Variations in shape also result from the joining of teeth or tooth buds. Fusion is the joining of two tooth buds by the dentin. Concrescence is the joining of the roots of two or more teeth by cementum. Gemination (twinning) results from the incomplete division of one tooth bud, resulting in a large crown with a notched incisal edge and a single root (Fig. 20-31).
Hypoplasia and Hypocalcification
Numerous local and systemic insults are capable of causing the enamel defects of hypoplasia and hypocalcification. The most common etiologic factors are local infection such as an abscessed primary tooth, which, when not diagnosed and treated promptly, may damage the enamel of its developing permanent counterpart.
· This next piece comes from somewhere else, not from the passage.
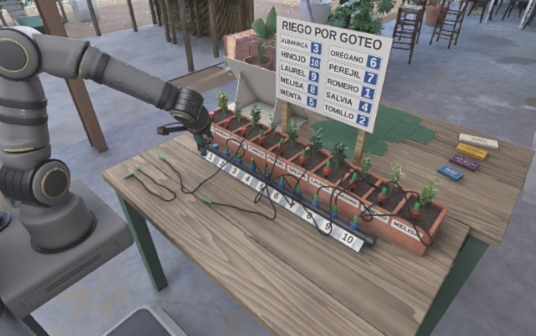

Other causes include systemic infections with associated high fever, trauma (such as intrusion of the primary tooth), and chemical injury, of which excessive ingestion of fluoride is an example. Other etiologic factors include nutritional deficiencies, allergies, rubella, cerebral palsy, embryopathy, prematurity, and radiation therapy. Hypocalcification results from an insult during mineralization of the tooth and is seen as opaque, chalky, or white lesions (Fig. 20-32). Hypoplasia results from an insult during active matrix formation of the enamel and clinically manifests as pitting, furrowing, or thinning of the enamel (see Fig. 20-33).

Figure 20-32 Hypocalcification. This 6-year-old patient exhibits early signs of hypocalcification of his permanent molars. Chalky white spots indicate poor calcification of the enamel.